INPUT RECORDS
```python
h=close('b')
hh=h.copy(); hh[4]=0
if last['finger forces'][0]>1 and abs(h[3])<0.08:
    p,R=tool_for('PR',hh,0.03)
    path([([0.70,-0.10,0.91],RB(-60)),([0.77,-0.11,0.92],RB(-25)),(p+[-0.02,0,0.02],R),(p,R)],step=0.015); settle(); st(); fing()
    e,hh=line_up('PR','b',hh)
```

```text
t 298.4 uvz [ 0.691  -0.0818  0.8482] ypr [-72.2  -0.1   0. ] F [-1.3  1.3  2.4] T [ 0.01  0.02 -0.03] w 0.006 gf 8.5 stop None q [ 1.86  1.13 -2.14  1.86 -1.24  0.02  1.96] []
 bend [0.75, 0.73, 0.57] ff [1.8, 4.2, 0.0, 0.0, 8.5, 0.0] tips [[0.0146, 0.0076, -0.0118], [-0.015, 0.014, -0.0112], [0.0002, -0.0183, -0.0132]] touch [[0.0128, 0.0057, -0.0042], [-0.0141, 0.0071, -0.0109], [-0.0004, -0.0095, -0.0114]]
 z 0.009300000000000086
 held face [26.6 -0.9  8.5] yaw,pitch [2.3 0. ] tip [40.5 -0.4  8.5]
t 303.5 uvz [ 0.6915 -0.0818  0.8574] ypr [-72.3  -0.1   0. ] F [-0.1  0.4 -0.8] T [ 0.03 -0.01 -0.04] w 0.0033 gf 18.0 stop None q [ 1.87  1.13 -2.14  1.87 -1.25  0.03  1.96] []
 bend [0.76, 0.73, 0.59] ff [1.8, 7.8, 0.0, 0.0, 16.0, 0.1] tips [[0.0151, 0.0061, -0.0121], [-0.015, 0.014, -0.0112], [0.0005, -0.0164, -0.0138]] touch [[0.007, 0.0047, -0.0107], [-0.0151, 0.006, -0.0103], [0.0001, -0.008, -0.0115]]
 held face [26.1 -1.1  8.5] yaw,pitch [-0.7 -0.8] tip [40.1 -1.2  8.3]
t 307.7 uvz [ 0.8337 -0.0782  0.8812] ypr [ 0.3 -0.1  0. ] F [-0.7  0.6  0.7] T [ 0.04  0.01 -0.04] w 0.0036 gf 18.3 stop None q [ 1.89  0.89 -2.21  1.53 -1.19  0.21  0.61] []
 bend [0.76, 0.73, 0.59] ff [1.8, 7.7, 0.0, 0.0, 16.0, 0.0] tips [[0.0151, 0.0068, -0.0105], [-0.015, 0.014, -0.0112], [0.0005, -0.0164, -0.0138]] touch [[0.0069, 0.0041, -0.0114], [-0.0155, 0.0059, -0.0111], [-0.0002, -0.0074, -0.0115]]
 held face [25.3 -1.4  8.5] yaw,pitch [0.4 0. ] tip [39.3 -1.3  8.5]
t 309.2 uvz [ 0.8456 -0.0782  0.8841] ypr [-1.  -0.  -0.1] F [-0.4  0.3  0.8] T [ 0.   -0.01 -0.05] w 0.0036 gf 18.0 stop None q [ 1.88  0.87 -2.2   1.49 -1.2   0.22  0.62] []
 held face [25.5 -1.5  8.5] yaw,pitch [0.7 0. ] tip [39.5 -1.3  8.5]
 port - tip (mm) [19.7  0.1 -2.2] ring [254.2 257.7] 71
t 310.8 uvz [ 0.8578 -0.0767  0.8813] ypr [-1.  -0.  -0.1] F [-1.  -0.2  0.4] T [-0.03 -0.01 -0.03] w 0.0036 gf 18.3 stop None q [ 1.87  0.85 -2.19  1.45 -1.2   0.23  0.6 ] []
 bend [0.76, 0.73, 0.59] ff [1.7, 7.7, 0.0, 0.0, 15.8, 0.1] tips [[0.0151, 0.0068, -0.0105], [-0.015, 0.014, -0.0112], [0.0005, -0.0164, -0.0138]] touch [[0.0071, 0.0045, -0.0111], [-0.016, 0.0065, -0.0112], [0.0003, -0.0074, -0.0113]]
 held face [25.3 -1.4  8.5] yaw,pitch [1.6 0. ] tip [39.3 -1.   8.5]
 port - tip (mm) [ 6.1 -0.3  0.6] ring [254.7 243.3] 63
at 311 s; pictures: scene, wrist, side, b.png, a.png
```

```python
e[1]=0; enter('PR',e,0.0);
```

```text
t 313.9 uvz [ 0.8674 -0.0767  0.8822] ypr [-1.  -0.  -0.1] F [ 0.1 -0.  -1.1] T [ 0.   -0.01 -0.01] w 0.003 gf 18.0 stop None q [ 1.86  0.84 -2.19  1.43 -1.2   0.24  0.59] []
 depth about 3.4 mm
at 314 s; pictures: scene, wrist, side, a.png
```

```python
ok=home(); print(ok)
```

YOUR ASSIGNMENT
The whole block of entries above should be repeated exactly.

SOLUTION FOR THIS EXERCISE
```python
h=close('b')
hh=h.copy(); hh[4]=0
if last['finger forces'][0]>1 and abs(h[3])<0.08:
    p,R=tool_for('PR',hh,0.03)
    path([([0.70,-0.10,0.91],RB(-60)),([0.77,-0.11,0.92],RB(-25)),(p+[-0.02,0,0.02],R),(p,R)],step=0.015); settle(); st(); fing()
    e,hh=line_up('PR','b',hh)
```

```text
t 298.4 uvz [ 0.691  -0.0818  0.8482] ypr [-72.2  -0.1   0. ] F [-1.3  1.3  2.4] T [ 0.01  0.02 -0.03] w 0.006 gf 8.5 stop None q [ 1.86  1.13 -2.14  1.86 -1.24  0.02  1.96] []
 bend [0.75, 0.73, 0.57] ff [1.8, 4.2, 0.0, 0.0, 8.5, 0.0] tips [[0.0146, 0.0076, -0.0118], [-0.015, 0.014, -0.0112], [0.0002, -0.0183, -0.0132]] touch [[0.0128, 0.0057, -0.0042], [-0.0141, 0.0071, -0.0109], [-0.0004, -0.0095, -0.0114]]
 z 0.009300000000000086
 held face [26.6 -0.9  8.5] yaw,pitch [2.3 0. ] tip [40.5 -0.4  8.5]
t 303.5 uvz [ 0.6915 -0.0818  0.8574] ypr [-72.3  -0.1   0. ] F [-0.1  0.4 -0.8] T [ 0.03 -0.01 -0.04] w 0.0033 gf 18.0 stop None q [ 1.87  1.13 -2.14  1.87 -1.25  0.03  1.96] []
 bend [0.76, 0.73, 0.59] ff [1.8, 7.8, 0.0, 0.0, 16.0, 0.1] tips [[0.0151, 0.0061, -0.0121], [-0.015, 0.014, -0.0112], [0.0005, -0.0164, -0.0138]] touch [[0.007, 0.0047, -0.0107], [-0.0151, 0.006, -0.0103], [0.0001, -0.008, -0.0115]]
 held face [26.1 -1.1  8.5] yaw,pitch [-0.7 -0.8] tip [40.1 -1.2  8.3]
t 307.7 uvz [ 0.8337 -0.0782  0.8812] ypr [ 0.3 -0.1  0. ] F [-0.7  0.6  0.7] T [ 0.04  0.01 -0.04] w 0.0036 gf 18.3 stop None q [ 1.89  0.89 -2.21  1.53 -1.19  0.21  0.61] []
 bend [0.76, 0.73, 0.59] ff [1.8, 7.7, 0.0, 0.0, 16.0, 0.0] tips [[0.0151, 0.0068, -0.0105], [-0.015, 0.014, -0.0112], [0.0005, -0.0164, -0.0138]] touch [[0.0069, 0.0041, -0.0114], [-0.0155, 0.0059, -0.0111], [-0.0002, -0.0074, -0.0115]]
 held face [25.3 -1.4  8.5] yaw,pitch [0.4 0. ] tip [39.3 -1.3  8.5]
t 309.2 uvz [ 0.8456 -0.0782  0.8841] ypr [-1.  -0.  -0.1] F [-0.4  0.3  0.8] T [ 0.   -0.01 -0.05] w 0.0036 gf 18.0 stop None q [ 1.88  0.87 -2.2   1.49 -1.2   0.22  0.62] []
 held face [25.5 -1.5  8.5] yaw,pitch [0.7 0. ] tip [39.5 -1.3  8.5]
 port - tip (mm) [19.7  0.1 -2.2] ring [254.2 257.7] 71
t 310.8 uvz [ 0.8578 -0.0767  0.8813] ypr [-1.  -0.  -0.1] F [-1.  -0.2  0.4] T [-0.03 -0.01 -0.03] w 0.0036 gf 18.3 stop None q [ 1.87  0.85 -2.19  1.45 -1.2   0.23  0.6 ] []
 bend [0.76, 0.73, 0.59] ff [1.7, 7.7, 0.0, 0.0, 15.8, 0.1] tips [[0.0151, 0.0068, -0.0105], [-0.015, 0.014, -0.0112], [0.0005, -0.0164, -0.0138]] touch [[0.0071, 0.0045, -0.0111], [-0.016, 0.0065, -0.0112], [0.0003, -0.0074, -0.0113]]
 held face [25.3 -1.4  8.5] yaw,pitch [1.6 0. ] tip [39.3 -1.   8.5]
 port - tip (mm) [ 6.1 -0.3  0.6] ring [254.7 243.3] 63
at 311 s; pictures: scene, wrist, side, b.png, a.png
```

```python
e[1]=0; enter('PR',e,0.0);
```

```text
t 313.9 uvz [ 0.8674 -0.0767  0.8822] ypr [-1.  -0.  -0.1] F [ 0.1 -0.  -1.1] T [ 0.   -0.01 -0.01] w 0.003 gf 18.0 stop None q [ 1.86  0.84 -2.19  1.43 -1.2   0.24  0.59] []
 depth about 3.4 mm
at 314 s; pictures: scene, wrist, side, a.png
```

```python
ok=home(); print(ok)
```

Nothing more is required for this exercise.